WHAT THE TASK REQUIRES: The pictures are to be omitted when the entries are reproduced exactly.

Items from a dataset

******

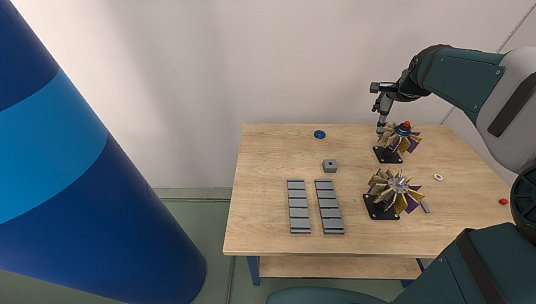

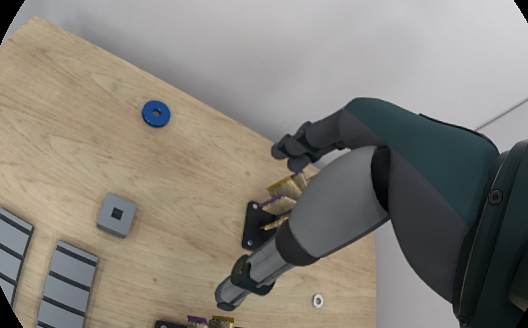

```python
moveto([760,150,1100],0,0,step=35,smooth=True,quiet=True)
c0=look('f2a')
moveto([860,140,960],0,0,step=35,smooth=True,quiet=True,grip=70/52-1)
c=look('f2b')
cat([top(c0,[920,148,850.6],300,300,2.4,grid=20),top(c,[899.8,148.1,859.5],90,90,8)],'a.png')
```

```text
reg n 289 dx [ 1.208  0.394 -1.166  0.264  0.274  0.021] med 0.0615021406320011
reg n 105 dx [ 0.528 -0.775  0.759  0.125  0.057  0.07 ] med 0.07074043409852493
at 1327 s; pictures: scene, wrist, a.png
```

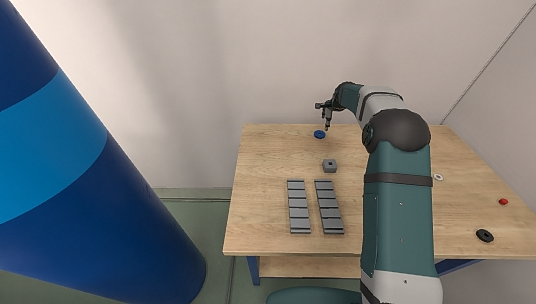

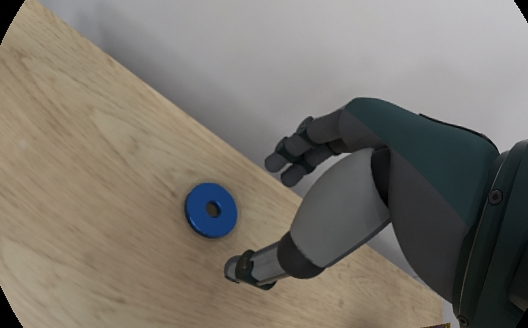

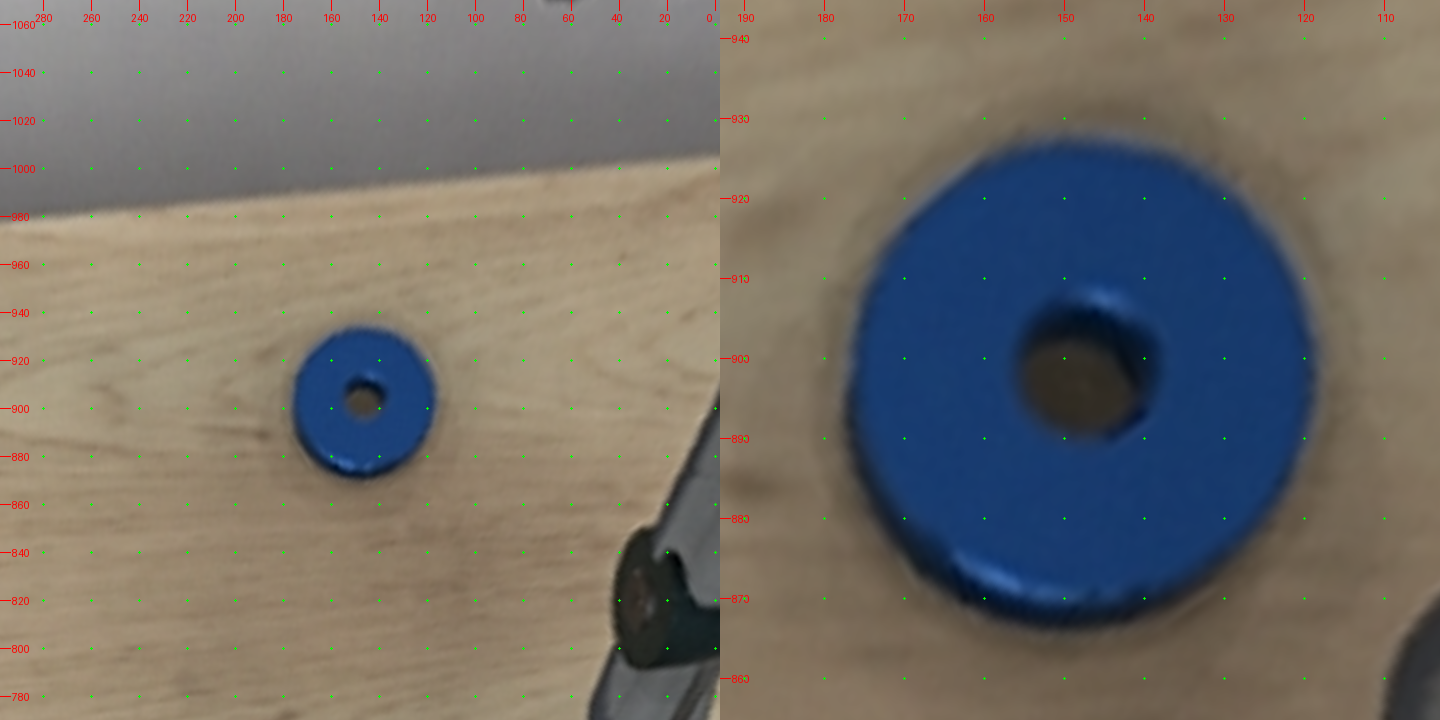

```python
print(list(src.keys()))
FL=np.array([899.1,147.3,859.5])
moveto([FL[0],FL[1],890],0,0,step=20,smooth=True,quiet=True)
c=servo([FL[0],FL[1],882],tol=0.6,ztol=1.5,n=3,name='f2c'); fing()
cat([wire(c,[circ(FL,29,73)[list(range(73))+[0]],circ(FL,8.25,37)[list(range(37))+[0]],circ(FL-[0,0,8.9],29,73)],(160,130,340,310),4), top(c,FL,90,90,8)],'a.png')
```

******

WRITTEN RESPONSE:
```python
moveto([760,150,1100],0,0,step=35,smooth=True,quiet=True)
c0=look('f2a')
moveto([860,140,960],0,0,step=35,smooth=True,quiet=True,grip=70/52-1)
c=look('f2b')
cat([top(c0,[920,148,850.6],300,300,2.4,grid=20),top(c,[899.8,148.1,859.5],90,90,8)],'a.png')
```

```text
reg n 289 dx [ 1.208  0.394 -1.166  0.264  0.274  0.021] med 0.0615021406320011
reg n 105 dx [ 0.528 -0.775  0.759  0.125  0.057  0.07 ] med 0.07074043409852493
at 1327 s; pictures: scene, wrist, a.png
```




```python
print(list(src.keys()))
FL=np.array([899.1,147.3,859.5])
moveto([FL[0],FL[1],890],0,0,step=20,smooth=True,quiet=True)
c=servo([FL[0],FL[1],882],tol=0.6,ztol=1.5,n=3,name='f2c'); fing()
cat([wire(c,[circ(FL,29,73)[list(range(73))+[0]],circ(FL,8.25,37)[list(range(37))+[0]],circ(FL-[0,0,8.9],29,73)],(160,130,340,310),4), top(c,FL,90,90,8)],'a.png')
```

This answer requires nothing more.